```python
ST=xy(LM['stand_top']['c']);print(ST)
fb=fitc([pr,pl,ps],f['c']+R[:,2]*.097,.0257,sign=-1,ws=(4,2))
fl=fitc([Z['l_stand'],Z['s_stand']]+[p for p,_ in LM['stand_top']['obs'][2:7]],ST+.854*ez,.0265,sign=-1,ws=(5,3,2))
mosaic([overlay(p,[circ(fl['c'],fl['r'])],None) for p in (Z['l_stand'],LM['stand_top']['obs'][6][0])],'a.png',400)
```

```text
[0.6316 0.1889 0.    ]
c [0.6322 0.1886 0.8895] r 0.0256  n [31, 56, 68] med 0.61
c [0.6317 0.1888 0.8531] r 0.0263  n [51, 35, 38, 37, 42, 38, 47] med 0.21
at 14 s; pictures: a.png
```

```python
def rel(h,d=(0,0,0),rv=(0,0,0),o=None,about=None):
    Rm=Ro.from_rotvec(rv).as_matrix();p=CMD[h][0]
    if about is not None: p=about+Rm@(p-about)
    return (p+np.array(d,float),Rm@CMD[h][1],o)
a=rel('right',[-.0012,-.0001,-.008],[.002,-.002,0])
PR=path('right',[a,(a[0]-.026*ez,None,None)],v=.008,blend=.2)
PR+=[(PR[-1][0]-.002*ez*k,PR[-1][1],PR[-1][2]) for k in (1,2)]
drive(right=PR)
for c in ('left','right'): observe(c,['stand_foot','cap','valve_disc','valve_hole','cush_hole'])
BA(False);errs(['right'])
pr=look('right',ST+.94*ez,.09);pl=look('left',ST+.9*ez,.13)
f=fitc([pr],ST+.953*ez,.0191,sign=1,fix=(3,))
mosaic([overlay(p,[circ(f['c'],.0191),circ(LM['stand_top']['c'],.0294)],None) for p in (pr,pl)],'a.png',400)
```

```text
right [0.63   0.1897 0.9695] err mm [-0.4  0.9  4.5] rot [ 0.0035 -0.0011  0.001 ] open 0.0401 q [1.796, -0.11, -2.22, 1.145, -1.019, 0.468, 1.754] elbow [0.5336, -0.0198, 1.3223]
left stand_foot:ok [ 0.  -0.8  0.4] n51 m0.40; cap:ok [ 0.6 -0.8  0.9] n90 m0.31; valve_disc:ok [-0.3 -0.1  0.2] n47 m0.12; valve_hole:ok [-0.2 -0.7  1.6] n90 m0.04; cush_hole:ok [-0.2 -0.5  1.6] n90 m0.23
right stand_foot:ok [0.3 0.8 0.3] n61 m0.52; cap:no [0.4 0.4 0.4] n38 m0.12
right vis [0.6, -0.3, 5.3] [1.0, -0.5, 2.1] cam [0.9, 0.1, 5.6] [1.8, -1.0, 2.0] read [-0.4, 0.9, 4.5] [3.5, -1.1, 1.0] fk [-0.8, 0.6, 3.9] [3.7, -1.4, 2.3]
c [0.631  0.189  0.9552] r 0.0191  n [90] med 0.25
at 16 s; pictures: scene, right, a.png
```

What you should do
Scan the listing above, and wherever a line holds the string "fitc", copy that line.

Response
fb=fitc([pr,pl,ps],f['c']+R[:,2]*.097,.0257,sign=-1,ws=(4,2))
fl=fitc([Z['l_stand'],Z['s_stand']]+[p for p,_ in LM['stand_top']['obs'][2:7]],ST+.854*ez,.0265,sign=-1,ws=(5,3,2))
f=fitc([pr],ST+.953*ez,.0191,sign=1,fix=(3,))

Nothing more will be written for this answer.